There are some seasons in this life when it feels like the rain just won’t stop, the dark clouds are rolling in one after the other, the ground is getting more and more muddy. You can begin to wonder if the soggy ground will swallow you up completely.
This week has been one of those seasons.
Some of you may have read my mom’s post from last night regarding my Grammie. This morning, we learned that she ended up being taken to the hospital via ambulance and is now there… with pneumonia. Things are not looking good. She is so tiny (just over five feet tall, and maybe 90 pounds dripping wet), so sick, and so weak.
Shortly after finding this out, my aunt from Northern California called and said that my grandpa is doing worse. His kidneys are shutting down, and he’s not getting the nutrients he needs due to watering down his “food” so the feeding tube doesn’t stop working. Things are looking much worse there also.
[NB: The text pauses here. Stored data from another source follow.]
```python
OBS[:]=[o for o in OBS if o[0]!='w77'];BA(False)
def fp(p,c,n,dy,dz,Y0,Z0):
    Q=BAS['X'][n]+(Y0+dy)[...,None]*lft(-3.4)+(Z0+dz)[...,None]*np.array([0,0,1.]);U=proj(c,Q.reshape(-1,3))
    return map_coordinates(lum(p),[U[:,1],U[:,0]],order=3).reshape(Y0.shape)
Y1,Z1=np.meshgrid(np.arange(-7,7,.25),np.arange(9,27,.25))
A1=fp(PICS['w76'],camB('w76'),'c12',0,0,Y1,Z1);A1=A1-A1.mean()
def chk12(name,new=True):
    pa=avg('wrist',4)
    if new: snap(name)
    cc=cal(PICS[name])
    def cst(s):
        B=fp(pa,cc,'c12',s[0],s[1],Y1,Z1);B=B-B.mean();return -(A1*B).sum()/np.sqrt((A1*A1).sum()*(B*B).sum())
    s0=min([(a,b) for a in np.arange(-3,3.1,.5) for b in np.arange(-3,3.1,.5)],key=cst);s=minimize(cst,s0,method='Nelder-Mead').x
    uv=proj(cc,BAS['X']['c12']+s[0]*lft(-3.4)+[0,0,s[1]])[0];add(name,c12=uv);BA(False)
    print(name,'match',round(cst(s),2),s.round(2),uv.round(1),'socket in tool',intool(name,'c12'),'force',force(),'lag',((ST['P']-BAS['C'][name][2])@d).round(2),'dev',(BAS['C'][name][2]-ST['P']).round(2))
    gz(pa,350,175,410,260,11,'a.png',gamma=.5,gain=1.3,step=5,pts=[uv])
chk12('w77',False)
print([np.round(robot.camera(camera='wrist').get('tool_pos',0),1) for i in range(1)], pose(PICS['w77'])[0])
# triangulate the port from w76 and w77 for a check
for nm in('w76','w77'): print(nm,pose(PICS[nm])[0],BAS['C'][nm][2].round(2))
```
My mom went to see her gynecologist yesterday, and found out that she needs surgery. He wanted her to do it right away. But due to everything else that’s going on, she knew she couldn’t just have surgery right then, and was thinking possibly on Monday. He gave her some medication to try to stop the bleeding, but it actually made it worse. She’s weak, and she’s tired. And I’m worried about her.
When the first phone call came today, I was talking to my mom about my cousin’s baby shower we were planning to attend this afternoon. We were determining what time to leave (and whether or not Mom was strong enough to go… the rest of us really didn’t think she should be traveling two hours each way, but she wanted to try…). Now, a few hours later, we are looking at plane tickets to leave right away for Alabama. My mom, Troy and I will be heading out there for my Grammie early, early tomorrow morning, while my Dad, Zach, and John are here, ready to head up to my grandpa’s. My aunt (or, mom’s best friend, if you want to be technical) isn’t supposed to leave until Wednesday, so she might take a side trip to visit family in Arizona before she leaves. Things are a bit crazy.
A few months ago, Sarah from In the Midst of It, did an interview at Faith Lifts. She said something that has stuck with me.
Don’t let anybody make you feel guilty for what you’re feeling. And don’t let anybody tell you that God will never give you more than you can bear, or that you’re strong and can handle it, because neither of those are Scriptural or true. God will sometimes allow us more than we, on our own, can bear. (That verse is referring to temptation, not to burdens.) We are not always strong enough to handle bitter disappointment—I wanted to die after [my daughter's] diagnosis, when I had to lay down my dreams for my daughter and the disappointment was absolutely crushing—but He is bigger than the worst thing that can happen to us. I still can’t explain the theology of suffering or tests or the like, but I do know that my loneliness when I pulled away from Him was worse than the grief I felt after Addie’s diagnosis. So hang on, and don’t give up.
There are so many people hurting right now… dear, precious Heather, and sweet Kelli are both going through more than I can even imagine. I’m seeing more and more each day that sometimes the Lord does give us more than we can handle… because it causes us to depend completely on Him. I don’t have anything super-spiritual to say in response to any of what is going on right now. It’s a bit overwhelming. But I do know, in the little part of my mind that can think at the moment (between laundry, packing, figuring details, a clingy little man, and feeling quite, quite sick today), that God always, always shows Himself faithful in these moments when the rain is pouring down. I know that He is and will be holding us up. We do covet your prayers (especially for my mama… I’m really worried about her in all of this. She is not well herself.) and yet, it is so very, very humbling to know that you dear ones are taking time from your own lives, your own hardships and struggles to lift us up to the throne of Grace. It has brought tears to my eyes numerous times this week, knowing that there are people we may never even meet this side of heaven who are praying for us at that very moment. Thank you. Thank you. Thank you.